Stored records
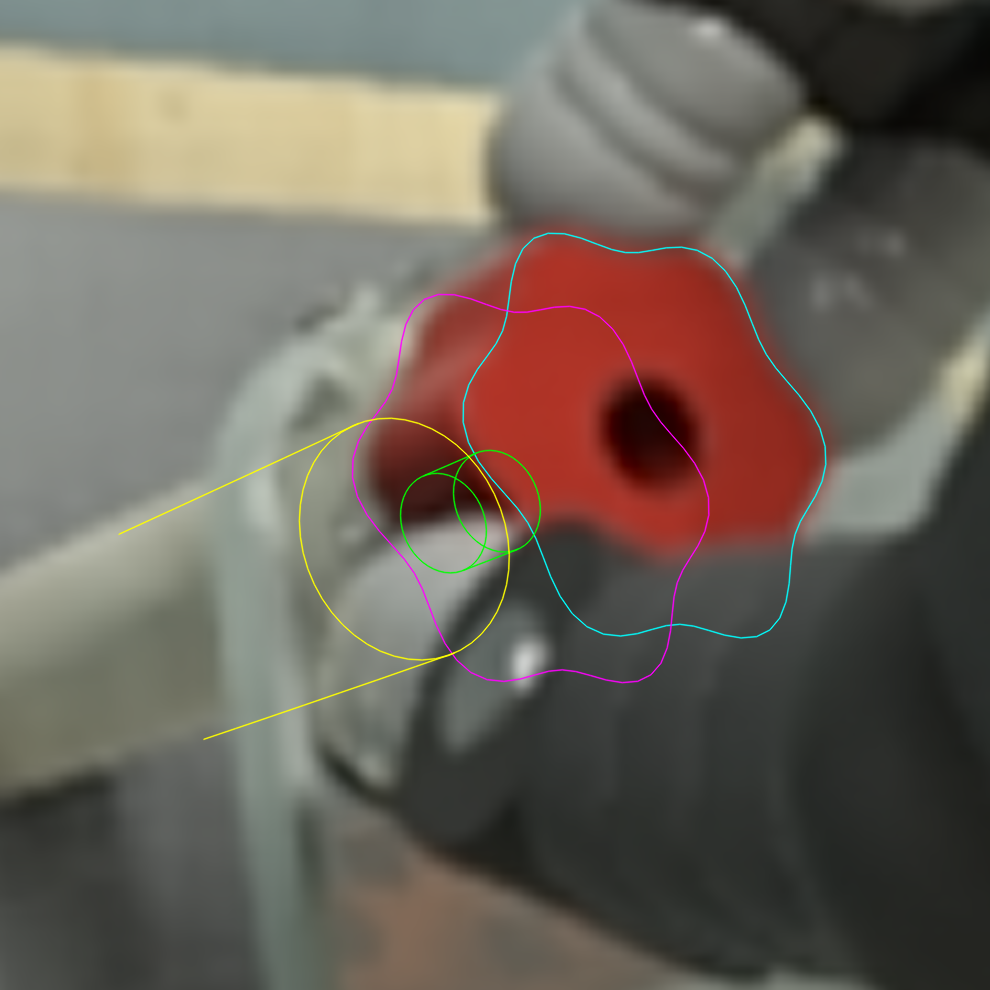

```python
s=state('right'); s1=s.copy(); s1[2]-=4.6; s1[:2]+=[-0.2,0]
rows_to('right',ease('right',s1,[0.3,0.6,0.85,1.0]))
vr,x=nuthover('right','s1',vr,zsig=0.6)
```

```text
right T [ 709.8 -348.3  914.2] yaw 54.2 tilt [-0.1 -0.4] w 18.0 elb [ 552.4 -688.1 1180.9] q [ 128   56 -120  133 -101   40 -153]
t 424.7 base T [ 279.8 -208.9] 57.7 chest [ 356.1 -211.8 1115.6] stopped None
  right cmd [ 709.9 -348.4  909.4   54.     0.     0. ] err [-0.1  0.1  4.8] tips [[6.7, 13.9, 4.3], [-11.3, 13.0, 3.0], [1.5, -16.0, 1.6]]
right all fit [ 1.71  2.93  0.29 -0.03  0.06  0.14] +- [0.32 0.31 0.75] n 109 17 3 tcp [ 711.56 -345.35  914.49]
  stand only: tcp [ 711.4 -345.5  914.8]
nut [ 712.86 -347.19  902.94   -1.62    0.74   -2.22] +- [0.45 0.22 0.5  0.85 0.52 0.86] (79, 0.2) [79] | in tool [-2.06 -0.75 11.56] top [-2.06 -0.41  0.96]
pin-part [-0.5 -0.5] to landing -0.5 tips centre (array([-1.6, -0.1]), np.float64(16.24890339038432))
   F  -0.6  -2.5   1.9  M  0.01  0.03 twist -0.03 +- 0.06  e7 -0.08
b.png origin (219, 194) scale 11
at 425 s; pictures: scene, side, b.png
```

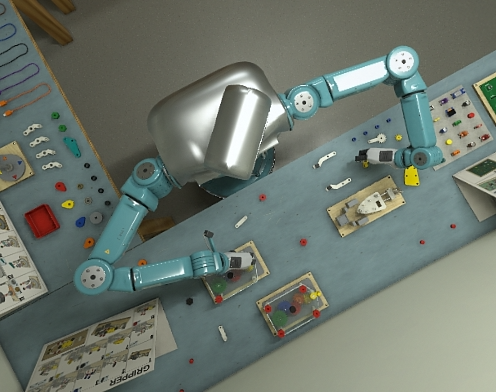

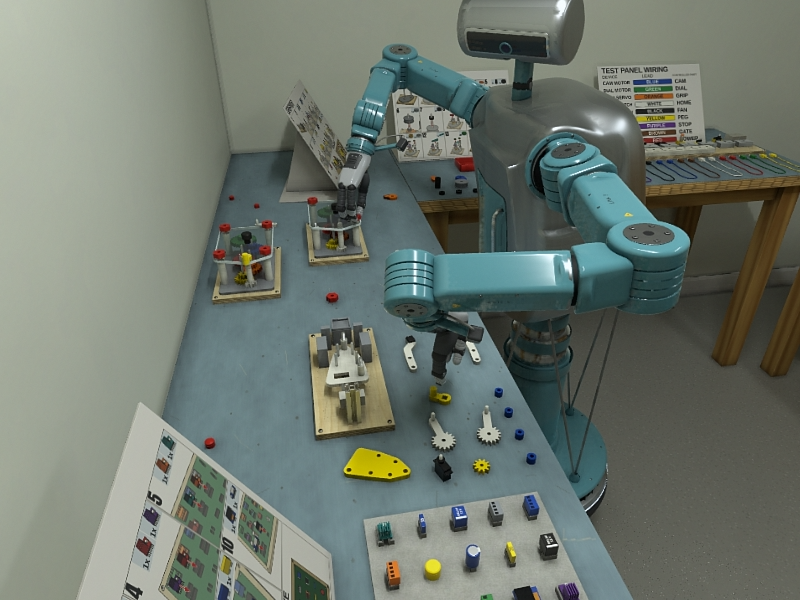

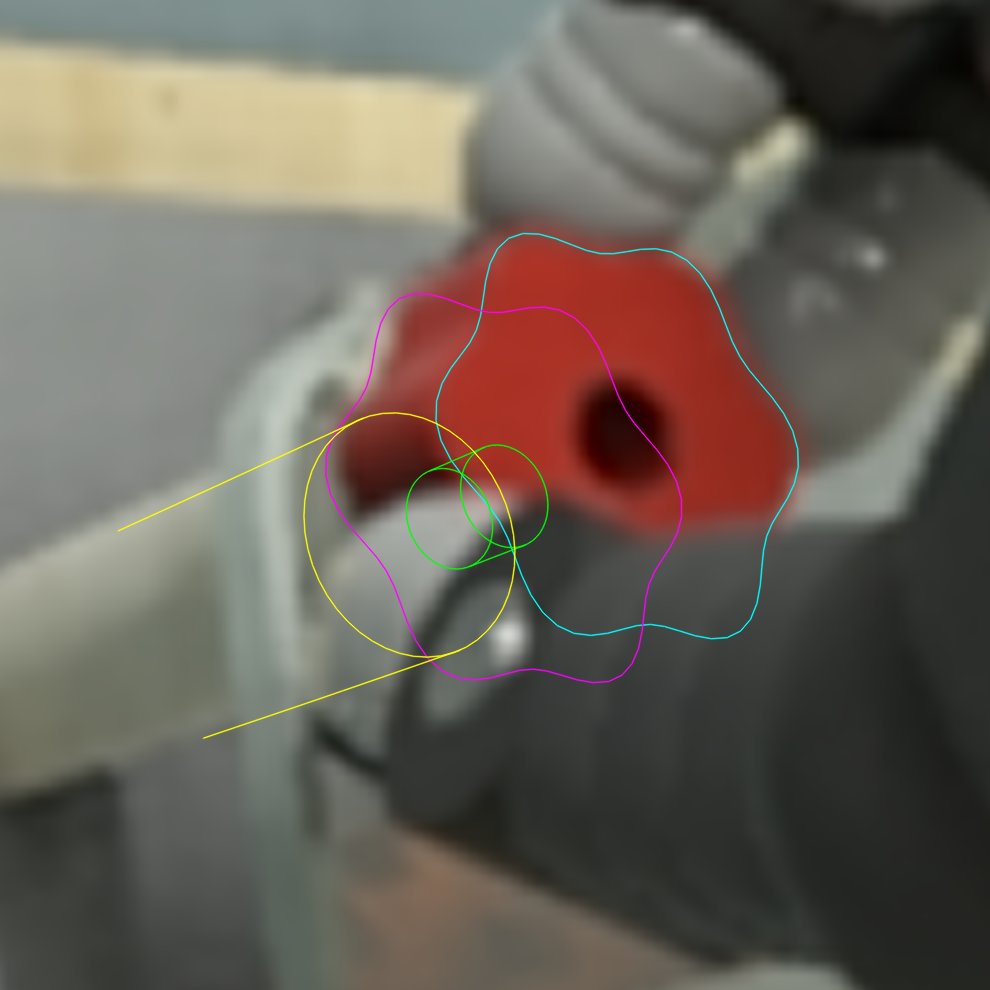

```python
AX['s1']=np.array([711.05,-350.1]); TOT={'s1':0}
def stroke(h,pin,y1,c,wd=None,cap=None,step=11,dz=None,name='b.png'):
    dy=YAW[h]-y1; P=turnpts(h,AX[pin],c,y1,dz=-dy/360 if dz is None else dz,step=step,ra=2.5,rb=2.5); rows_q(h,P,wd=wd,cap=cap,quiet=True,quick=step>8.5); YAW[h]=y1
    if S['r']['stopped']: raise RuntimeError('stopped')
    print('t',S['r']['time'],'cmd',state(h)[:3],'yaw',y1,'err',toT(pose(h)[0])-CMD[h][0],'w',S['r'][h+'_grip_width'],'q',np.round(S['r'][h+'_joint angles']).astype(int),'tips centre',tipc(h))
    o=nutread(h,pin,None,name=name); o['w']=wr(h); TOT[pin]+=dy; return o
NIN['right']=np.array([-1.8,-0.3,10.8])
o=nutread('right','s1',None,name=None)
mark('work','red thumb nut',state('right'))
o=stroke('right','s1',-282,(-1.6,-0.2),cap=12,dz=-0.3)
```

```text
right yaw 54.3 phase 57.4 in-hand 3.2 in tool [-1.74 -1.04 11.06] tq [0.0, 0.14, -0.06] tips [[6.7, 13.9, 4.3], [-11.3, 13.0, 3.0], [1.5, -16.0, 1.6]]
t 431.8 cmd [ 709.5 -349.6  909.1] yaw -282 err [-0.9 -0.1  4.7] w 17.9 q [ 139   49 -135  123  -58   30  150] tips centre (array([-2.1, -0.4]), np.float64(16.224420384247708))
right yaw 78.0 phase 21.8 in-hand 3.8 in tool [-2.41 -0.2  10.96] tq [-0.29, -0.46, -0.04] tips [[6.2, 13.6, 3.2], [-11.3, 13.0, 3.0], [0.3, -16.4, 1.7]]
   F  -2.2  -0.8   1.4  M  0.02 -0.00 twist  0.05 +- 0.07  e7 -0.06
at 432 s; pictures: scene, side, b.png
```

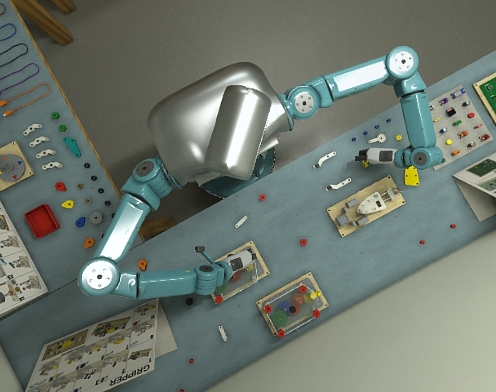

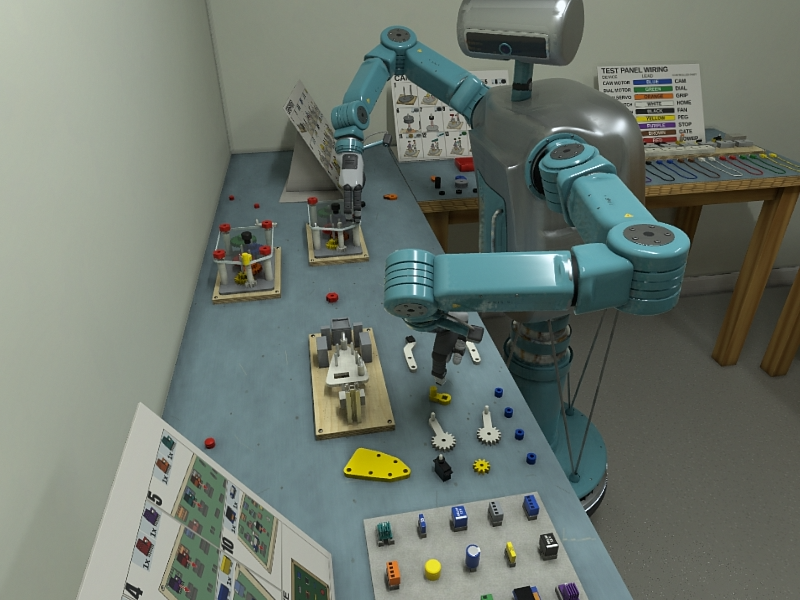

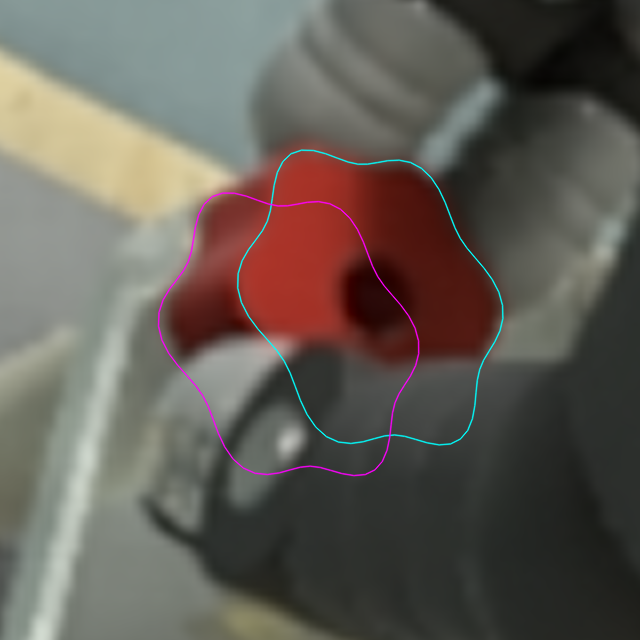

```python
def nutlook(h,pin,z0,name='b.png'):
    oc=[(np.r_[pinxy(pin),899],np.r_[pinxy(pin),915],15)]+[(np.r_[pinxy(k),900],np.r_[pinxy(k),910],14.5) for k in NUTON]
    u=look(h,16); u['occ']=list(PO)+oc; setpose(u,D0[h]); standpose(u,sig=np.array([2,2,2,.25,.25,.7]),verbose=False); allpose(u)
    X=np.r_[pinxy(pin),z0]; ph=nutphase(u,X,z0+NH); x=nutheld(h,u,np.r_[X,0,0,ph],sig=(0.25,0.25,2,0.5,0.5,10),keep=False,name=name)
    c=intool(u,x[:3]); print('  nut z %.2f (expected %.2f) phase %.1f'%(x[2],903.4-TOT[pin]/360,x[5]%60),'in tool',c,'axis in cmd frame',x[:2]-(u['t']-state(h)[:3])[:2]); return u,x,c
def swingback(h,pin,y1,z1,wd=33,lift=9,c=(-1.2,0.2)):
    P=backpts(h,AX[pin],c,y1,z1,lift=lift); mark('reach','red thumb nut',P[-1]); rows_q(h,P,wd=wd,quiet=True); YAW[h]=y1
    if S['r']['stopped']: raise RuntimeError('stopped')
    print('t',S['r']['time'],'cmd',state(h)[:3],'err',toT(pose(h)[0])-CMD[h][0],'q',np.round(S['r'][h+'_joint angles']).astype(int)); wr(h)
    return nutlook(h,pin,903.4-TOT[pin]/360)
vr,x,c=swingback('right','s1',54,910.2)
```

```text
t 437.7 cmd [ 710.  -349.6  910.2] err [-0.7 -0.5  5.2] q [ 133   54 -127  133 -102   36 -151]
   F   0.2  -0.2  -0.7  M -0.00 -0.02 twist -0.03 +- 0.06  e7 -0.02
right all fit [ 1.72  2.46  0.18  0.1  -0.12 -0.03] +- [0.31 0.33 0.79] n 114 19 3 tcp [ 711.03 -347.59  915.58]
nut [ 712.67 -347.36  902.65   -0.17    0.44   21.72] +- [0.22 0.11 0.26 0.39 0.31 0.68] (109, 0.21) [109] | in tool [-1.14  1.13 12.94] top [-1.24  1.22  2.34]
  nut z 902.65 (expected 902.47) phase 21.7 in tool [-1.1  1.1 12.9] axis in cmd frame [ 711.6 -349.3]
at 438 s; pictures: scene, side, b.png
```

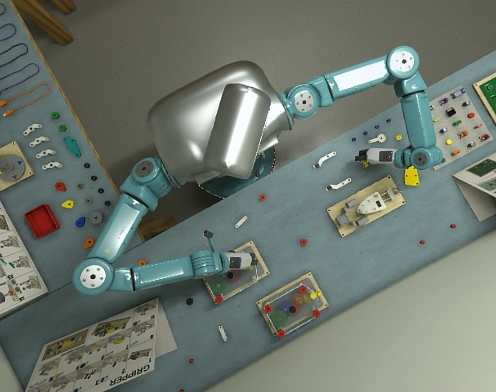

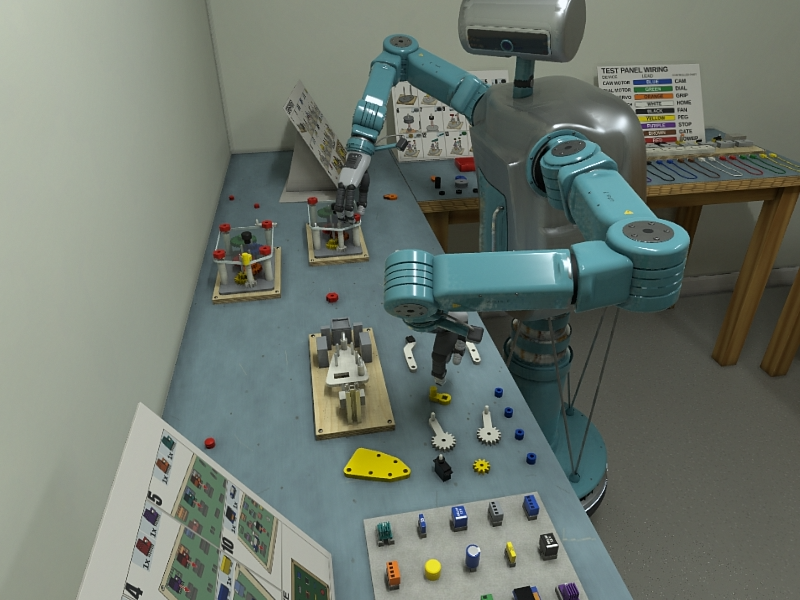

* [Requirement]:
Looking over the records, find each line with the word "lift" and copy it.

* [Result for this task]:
def swingback(h,pin,y1,z1,wd=33,lift=9,c=(-1.2,0.2)):
    P=backpts(h,AX[pin],c,y1,z1,lift=lift); mark('reach','red thumb nut',P[-1]); rows_q(h,P,wd=wd,quiet=True); YAW[h]=y1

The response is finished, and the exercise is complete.